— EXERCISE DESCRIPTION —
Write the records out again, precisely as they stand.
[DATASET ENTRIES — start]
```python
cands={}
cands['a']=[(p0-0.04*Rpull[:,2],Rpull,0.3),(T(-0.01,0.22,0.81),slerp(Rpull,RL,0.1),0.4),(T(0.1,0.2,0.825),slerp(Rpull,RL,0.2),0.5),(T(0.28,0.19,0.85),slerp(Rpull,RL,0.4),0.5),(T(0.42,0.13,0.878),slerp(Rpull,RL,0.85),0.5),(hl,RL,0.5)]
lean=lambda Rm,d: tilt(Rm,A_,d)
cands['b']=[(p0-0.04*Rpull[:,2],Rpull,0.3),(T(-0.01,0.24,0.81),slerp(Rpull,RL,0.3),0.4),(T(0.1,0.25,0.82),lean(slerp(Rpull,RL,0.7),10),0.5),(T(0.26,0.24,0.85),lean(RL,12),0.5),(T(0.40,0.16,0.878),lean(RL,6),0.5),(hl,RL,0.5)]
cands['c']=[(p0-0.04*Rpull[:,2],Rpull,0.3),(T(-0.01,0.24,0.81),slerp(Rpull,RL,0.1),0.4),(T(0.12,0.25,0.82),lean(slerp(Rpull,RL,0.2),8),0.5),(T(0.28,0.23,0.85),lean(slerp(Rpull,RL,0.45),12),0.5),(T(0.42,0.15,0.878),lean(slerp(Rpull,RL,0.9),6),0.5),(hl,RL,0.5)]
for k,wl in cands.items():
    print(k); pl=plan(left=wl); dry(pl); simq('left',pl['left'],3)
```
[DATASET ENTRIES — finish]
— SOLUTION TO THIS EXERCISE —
```python
cands={}
cands['a']=[(p0-0.04*Rpull[:,2],Rpull,0.3),(T(-0.01,0.22,0.81),slerp(Rpull,RL,0.1),0.4),(T(0.1,0.2,0.825),slerp(Rpull,RL,0.2),0.5),(T(0.28,0.19,0.85),slerp(Rpull,RL,0.4),0.5),(T(0.42,0.13,0.878),slerp(Rpull,RL,0.85),0.5),(hl,RL,0.5)]
lean=lambda Rm,d: tilt(Rm,A_,d)
cands['b']=[(p0-0.04*Rpull[:,2],Rpull,0.3),(T(-0.01,0.24,0.81),slerp(Rpull,RL,0.3),0.4),(T(0.1,0.25,0.82),lean(slerp(Rpull,RL,0.7),10),0.5),(T(0.26,0.24,0.85),lean(RL,12),0.5),(T(0.40,0.16,0.878),lean(RL,6),0.5),(hl,RL,0.5)]
cands['c']=[(p0-0.04*Rpull[:,2],Rpull,0.3),(T(-0.01,0.24,0.81),slerp(Rpull,RL,0.1),0.4),(T(0.12,0.25,0.82),lean(slerp(Rpull,RL,0.2),8),0.5),(T(0.28,0.23,0.85),lean(slerp(Rpull,RL,0.45),12),0.5),(T(0.42,0.15,0.878),lean(slerp(Rpull,RL,0.9),6),0.5),(hl,RL,0.5)]
for k,wl in cands.items():
    print(k); pl=plan(left=wl); dry(pl); simq('left',pl['left'],3)
```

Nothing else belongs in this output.